Read the report ... (PDF)

A little history ....

General Aviation and flying training  have replaced Perranporth’s original purpose but as one of the best preserved wartime airfields there is a great deal of history still to see and experts to reveal the hidden evidence.  

 

Perranporth Airfield officially opened as an operational Spitfire station in April 1941, with the arrival from Exeter of 66 Squadron, a dozen Spitfire Mark IIs (complete with long-range fuel tanks).

 

Many of the facilities had not yet been constructed; and 66 Squadron found themselves living and eating in marquees, which frequently blew down in the savage Cornish gales.

 

The airfield had only one runway at the time, compared to Portreath which successfully operated four. Later in the year, an emergency detachment of Spitfires from Squadron 118 came to Perranporth from Ibsley.

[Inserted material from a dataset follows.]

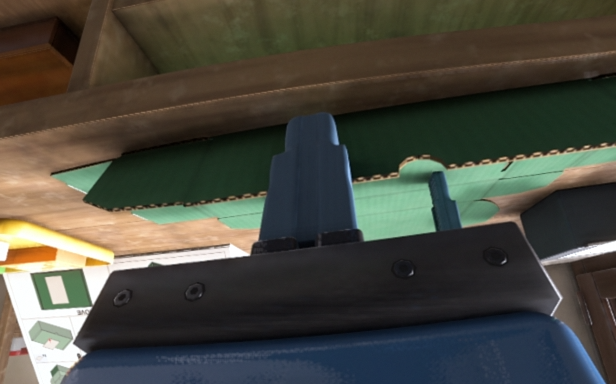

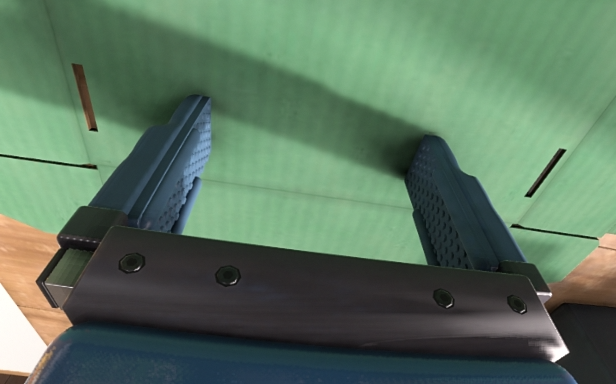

Perranporth Airfield originally supplied Spitfires for fighter defence missions, protecting ground targets in the South West from German bombing operations. Spitfires scrambled from Perranporth could comfortably reach both the English Channel and Plymouth.


From 1942 onwards, Spitfires from Perranporth were also used in bomber support missions, protecting British and American bombers from German fighters. The Spitfires would be sent to various forward operating bases to do this, effectively scrambling from the front line itself.


One of the most important functions of Perranporth’s Spitfires was convoy protection, providing aerial support for shipping operations in the Southwest Approaches and in the English Channel.


Perranporth Airfield www.perranporthaerodrome.com  is one of Cornwall’s treasures: a delight to fly from now and a living reminder of an era past to which we owe a duty to keep the nation “air-minded”!